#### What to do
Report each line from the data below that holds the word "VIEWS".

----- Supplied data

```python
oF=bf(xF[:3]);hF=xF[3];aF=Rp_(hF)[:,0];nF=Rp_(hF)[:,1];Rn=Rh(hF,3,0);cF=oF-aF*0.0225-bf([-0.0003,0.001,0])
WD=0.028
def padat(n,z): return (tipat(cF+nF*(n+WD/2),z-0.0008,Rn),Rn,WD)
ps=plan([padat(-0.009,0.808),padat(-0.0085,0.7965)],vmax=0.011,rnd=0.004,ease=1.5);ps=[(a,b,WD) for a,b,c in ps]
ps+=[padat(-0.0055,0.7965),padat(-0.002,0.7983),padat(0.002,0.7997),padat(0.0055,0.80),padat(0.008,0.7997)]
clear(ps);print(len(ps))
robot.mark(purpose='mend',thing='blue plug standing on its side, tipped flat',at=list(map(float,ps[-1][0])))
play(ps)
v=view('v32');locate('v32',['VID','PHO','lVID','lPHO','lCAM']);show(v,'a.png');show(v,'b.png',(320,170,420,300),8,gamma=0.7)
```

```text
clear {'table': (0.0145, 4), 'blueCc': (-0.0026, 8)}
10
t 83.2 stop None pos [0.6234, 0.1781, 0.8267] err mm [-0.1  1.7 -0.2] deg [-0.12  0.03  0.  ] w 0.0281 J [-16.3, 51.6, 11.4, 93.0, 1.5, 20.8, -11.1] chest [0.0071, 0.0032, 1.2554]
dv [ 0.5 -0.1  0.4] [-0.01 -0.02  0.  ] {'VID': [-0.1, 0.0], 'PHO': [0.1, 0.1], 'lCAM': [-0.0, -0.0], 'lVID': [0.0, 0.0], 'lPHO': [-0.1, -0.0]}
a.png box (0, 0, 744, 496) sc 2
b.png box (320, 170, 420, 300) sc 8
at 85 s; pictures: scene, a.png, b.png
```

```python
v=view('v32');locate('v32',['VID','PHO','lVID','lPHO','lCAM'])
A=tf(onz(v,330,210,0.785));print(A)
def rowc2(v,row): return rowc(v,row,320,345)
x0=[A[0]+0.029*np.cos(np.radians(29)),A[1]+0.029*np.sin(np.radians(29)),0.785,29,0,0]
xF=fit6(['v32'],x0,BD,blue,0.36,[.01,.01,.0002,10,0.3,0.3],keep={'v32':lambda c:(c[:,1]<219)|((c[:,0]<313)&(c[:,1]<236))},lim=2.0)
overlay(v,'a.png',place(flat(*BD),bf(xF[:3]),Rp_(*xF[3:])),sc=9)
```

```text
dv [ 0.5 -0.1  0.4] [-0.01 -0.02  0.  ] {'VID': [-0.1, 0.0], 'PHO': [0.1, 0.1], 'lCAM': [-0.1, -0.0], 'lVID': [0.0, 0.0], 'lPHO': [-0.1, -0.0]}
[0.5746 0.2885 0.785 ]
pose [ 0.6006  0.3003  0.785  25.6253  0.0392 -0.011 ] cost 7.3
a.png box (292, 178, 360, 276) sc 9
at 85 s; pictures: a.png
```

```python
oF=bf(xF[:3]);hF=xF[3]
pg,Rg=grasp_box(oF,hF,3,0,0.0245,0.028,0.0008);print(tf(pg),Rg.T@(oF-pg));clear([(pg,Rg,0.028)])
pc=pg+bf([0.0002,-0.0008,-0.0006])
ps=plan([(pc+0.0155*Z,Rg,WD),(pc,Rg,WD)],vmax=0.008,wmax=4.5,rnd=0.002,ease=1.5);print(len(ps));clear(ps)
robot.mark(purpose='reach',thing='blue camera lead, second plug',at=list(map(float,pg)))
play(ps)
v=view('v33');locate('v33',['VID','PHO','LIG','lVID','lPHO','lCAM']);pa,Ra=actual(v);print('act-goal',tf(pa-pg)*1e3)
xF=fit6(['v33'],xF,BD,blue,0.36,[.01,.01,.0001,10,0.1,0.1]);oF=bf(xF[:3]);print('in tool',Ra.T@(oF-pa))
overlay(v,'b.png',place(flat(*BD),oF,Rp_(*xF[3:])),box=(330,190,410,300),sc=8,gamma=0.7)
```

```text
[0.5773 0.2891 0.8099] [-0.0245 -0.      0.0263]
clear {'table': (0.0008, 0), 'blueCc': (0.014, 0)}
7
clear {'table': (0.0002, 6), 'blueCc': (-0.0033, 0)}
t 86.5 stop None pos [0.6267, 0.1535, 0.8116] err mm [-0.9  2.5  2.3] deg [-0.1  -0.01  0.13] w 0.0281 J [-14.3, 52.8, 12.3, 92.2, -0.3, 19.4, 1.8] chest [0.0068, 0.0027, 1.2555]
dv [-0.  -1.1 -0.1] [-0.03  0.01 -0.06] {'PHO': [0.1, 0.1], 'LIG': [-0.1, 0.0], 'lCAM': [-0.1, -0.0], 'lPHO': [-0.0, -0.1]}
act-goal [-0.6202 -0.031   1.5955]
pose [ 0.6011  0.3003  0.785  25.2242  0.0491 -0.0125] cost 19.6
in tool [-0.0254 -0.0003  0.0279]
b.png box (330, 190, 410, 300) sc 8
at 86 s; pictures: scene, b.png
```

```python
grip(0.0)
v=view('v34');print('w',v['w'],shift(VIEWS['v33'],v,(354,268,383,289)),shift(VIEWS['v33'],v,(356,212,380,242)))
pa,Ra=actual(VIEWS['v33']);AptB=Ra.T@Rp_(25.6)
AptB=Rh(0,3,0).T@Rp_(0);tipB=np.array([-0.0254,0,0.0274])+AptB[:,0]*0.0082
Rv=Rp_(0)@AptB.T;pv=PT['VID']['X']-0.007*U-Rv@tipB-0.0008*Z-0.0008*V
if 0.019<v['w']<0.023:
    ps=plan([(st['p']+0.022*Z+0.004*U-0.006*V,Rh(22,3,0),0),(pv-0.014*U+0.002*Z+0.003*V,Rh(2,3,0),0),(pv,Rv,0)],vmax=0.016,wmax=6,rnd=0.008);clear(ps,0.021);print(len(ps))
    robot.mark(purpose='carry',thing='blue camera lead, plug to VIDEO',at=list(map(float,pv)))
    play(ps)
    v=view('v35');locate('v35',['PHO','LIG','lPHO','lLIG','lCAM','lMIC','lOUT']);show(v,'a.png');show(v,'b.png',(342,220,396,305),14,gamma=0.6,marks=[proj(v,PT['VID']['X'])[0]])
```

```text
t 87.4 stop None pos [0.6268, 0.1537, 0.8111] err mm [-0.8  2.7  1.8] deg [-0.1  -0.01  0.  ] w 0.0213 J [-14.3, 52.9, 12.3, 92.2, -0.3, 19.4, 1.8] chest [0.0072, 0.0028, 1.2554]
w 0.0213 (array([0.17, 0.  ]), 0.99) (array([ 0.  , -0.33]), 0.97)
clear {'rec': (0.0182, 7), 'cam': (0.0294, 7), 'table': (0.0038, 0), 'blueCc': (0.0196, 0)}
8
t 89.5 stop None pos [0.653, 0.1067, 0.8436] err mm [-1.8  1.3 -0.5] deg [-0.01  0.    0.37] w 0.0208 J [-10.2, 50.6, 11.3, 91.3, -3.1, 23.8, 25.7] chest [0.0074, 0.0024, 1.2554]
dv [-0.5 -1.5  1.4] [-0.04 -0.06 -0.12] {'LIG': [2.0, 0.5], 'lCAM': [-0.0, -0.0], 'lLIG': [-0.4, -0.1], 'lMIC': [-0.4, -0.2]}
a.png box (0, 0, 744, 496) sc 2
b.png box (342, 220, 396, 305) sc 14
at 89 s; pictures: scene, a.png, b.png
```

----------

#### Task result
v=view('v34');print('w',v['w'],shift(VIEWS['v33'],v,(354,268,383,289)),shift(VIEWS['v33'],v,(356,212,380,242)))
pa,Ra=actual(VIEWS['v33']);AptB=Ra.T@Rp_(25.6)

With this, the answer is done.